KONTAN.CO.ID - JAKARTA. Ketua Umum Ikatan Perusahaan Gas Indonesia (IPGI), Eddy Asmanto, menyatakan bahwa melemahnya nilai tukar rupiah terhadap dolar AS semakin memberatkan pelaku industri gas bumi.
Dia juga menyoroti sikap pemerintah yang terlihat seperti memiliki standar ganda, sehingga pelaku industri gas bumi mengalami kerugian.
Menurut Eddy, penurunan nilai tukar rupiah sangat memengaruhi industri gas bumi.

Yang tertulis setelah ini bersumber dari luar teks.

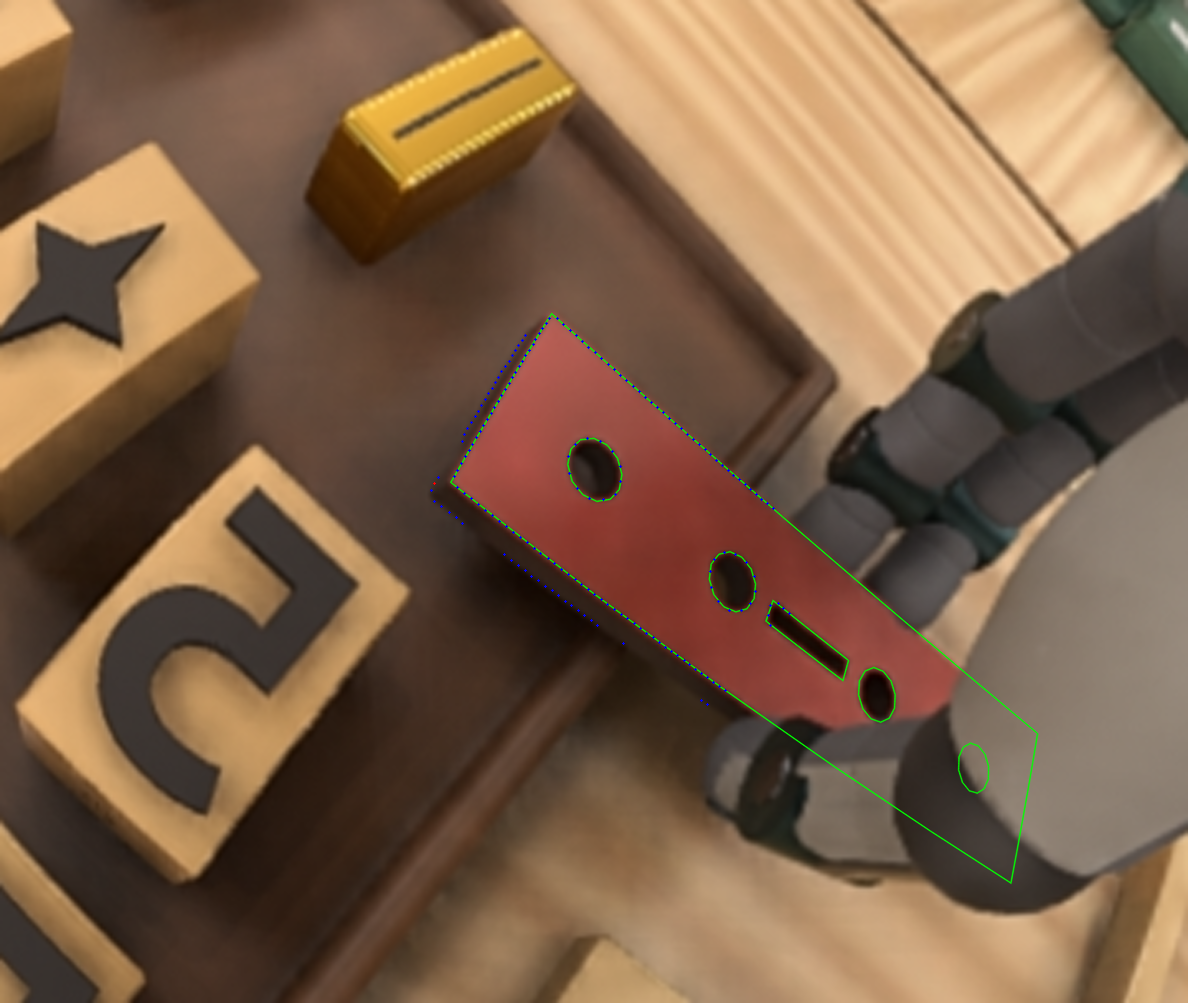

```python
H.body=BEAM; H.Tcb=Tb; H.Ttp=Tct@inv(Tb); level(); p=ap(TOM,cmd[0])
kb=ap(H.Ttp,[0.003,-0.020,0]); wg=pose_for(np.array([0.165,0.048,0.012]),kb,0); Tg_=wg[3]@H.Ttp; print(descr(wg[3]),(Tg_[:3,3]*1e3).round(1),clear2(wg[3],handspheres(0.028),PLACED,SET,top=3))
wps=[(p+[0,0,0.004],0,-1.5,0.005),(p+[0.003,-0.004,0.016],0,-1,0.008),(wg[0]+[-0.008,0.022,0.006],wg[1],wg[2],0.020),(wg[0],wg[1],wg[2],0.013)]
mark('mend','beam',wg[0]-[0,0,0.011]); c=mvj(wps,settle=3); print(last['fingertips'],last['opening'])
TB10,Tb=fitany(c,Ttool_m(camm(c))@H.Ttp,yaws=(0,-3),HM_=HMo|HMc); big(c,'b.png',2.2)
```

Ia menjelaskan, meskipun ada peraturan Bank Indonesia (BI) yang mewajibkan semua transaksi di dalam negeri harus menggunakan rupiah, namun khusus untuk gas, pembelian dari Kontraktor Kontrak Kerja Sama (K3S) tetap menggunakan dolar AS, sementara penjualan ke konsumen harus dilakukan dengan rupiah.

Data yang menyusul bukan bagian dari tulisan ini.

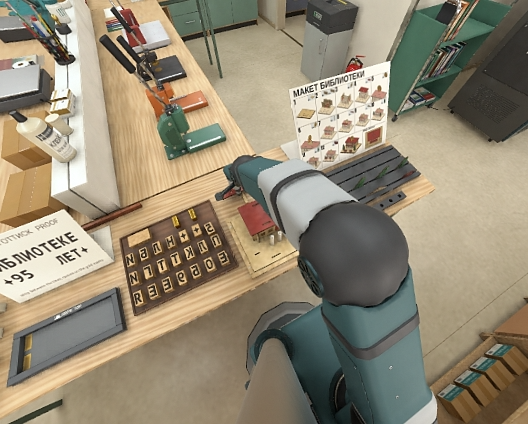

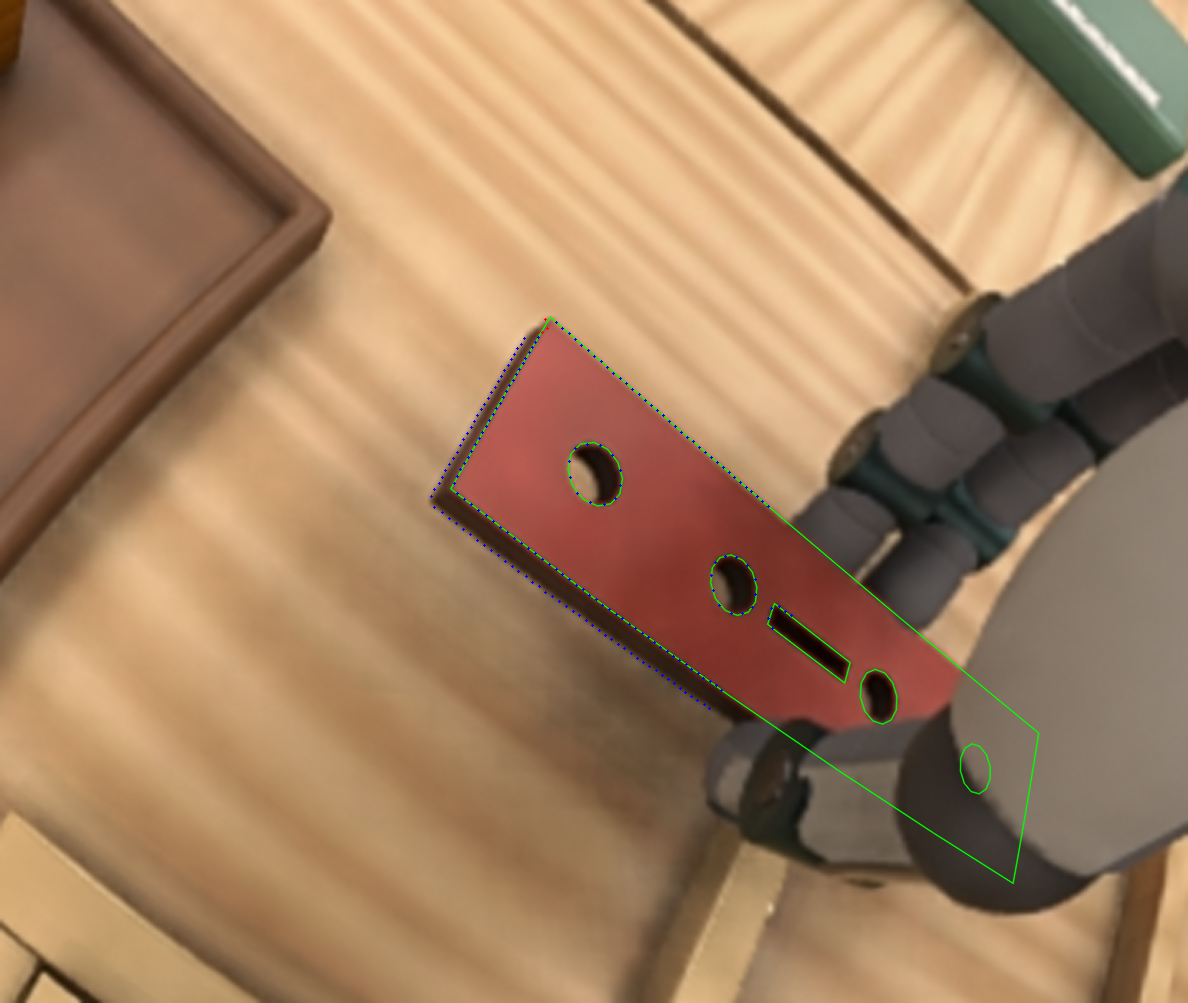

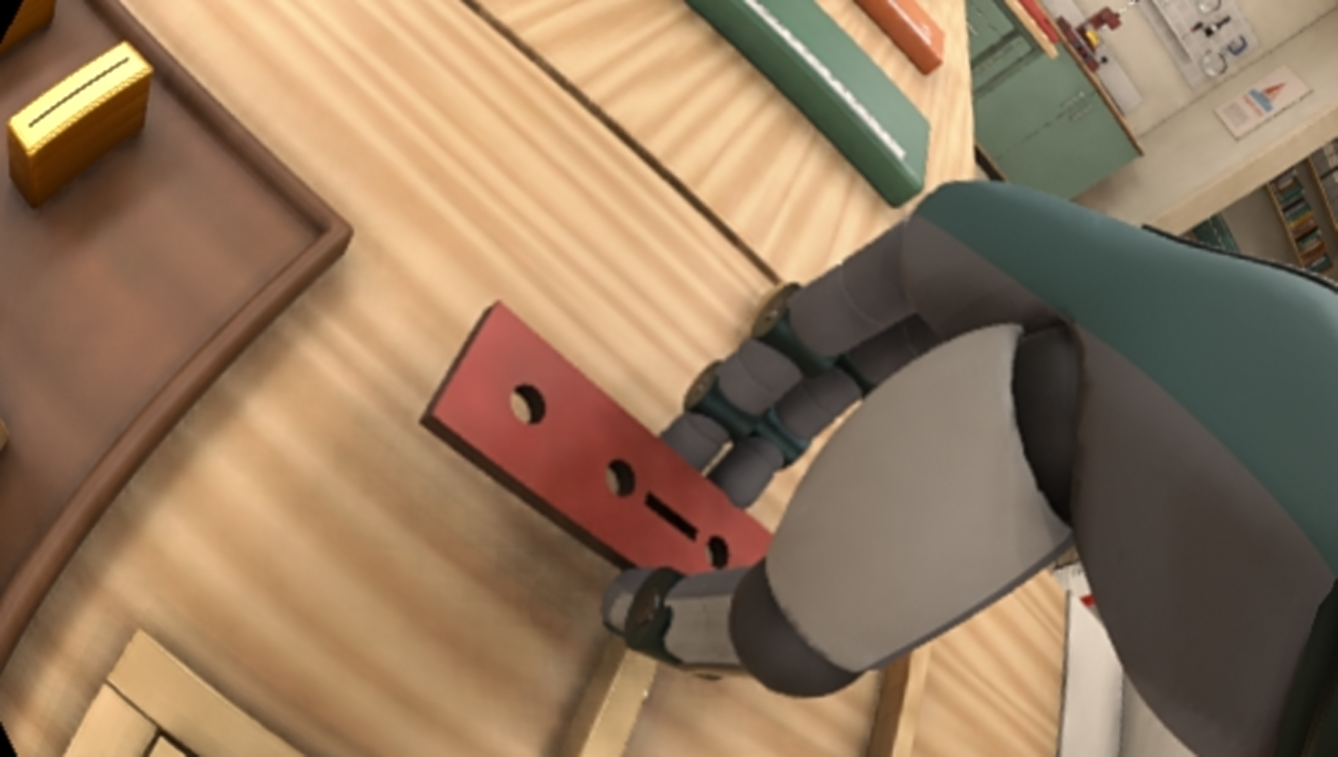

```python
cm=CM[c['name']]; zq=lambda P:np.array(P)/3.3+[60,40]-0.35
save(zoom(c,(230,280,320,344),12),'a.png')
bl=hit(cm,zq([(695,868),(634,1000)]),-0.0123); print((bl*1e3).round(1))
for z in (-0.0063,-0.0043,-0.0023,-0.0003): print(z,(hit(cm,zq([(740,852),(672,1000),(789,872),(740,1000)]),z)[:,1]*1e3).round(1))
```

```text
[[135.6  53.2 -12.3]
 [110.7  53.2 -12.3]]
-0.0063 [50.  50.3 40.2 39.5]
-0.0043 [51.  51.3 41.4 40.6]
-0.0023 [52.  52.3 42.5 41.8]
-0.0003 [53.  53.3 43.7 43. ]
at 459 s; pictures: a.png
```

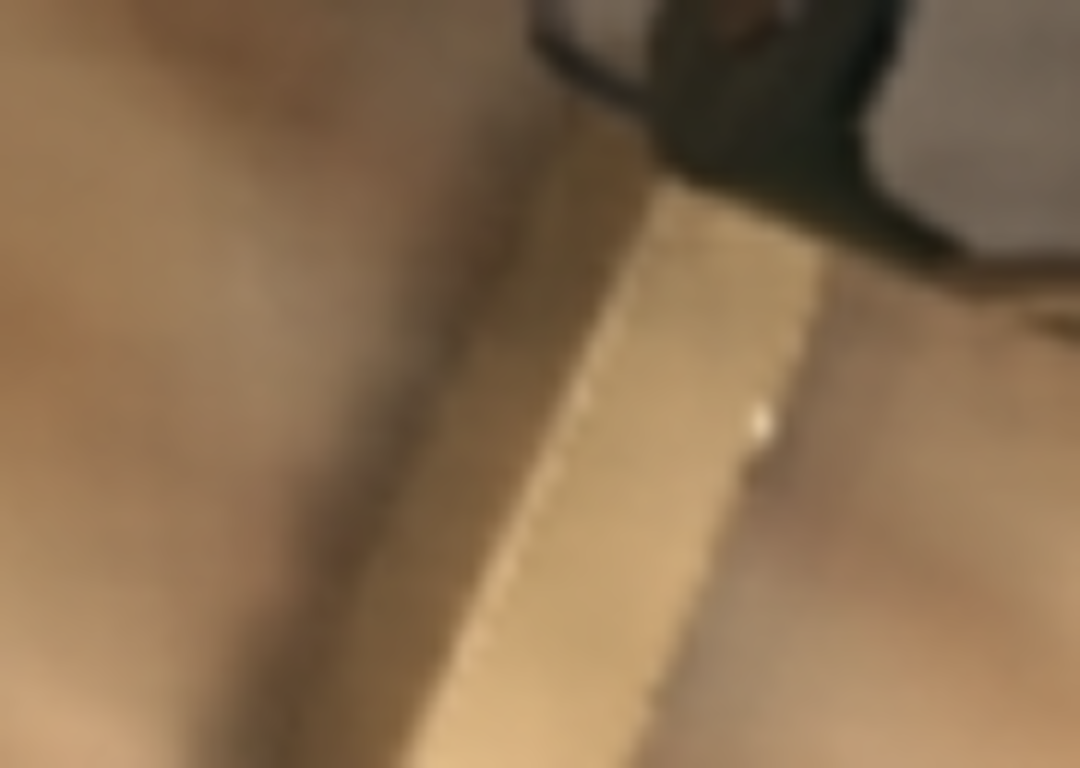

"Khusus untuk gas, kita membeli gas dari K3S dengan mata uang dolar AS. Tapi kita harus menjual kepada konsumen dengan rupiah," kata Eddy dalam keterangan resmi, Jumat (28/6).
Baca Juga: Perkuat Performa dan Operasional, Terminal LPG Tanjung Sekong Pasang Teknologi Baru
Eddy menyebutkan bahwa pembelian dari K3S dengan menggunakan dolar AS, tetapi pembayaran dari konsumen dilakukan dalam rupiah menyebabkan kerugian akibat fluktuasi nilai tukar rupiah.
Sebagai contoh, Eddy mengatakan, ketika pihaknya membeli dari K3S saat nilai tukar rupiah berada di level Rp16.000 per dolar dan kemudian menjual ke konsumen saat nilai tukarnya menjadi Rp15.000, maka pihaknya mengalami kerugian.
"Jadi, ketika nilai tukar rupiah berfluktuasi, kita selalu mengalami kerugian dari selisih kurs. Jadi ya itu (nilai tukar rupiah) sangat berpengaruh," ungkapnya.
Eddy juga menilai pemerintah terlihat memiliki sikap standar ganda terkait transaksi dalam industri gas bumi.
"Ada selisih kurs, kita beli menggunakan dolar AS, tapi jual harus dengan rupiah. Menurut kami ini adalah standar ganda," tutupnya.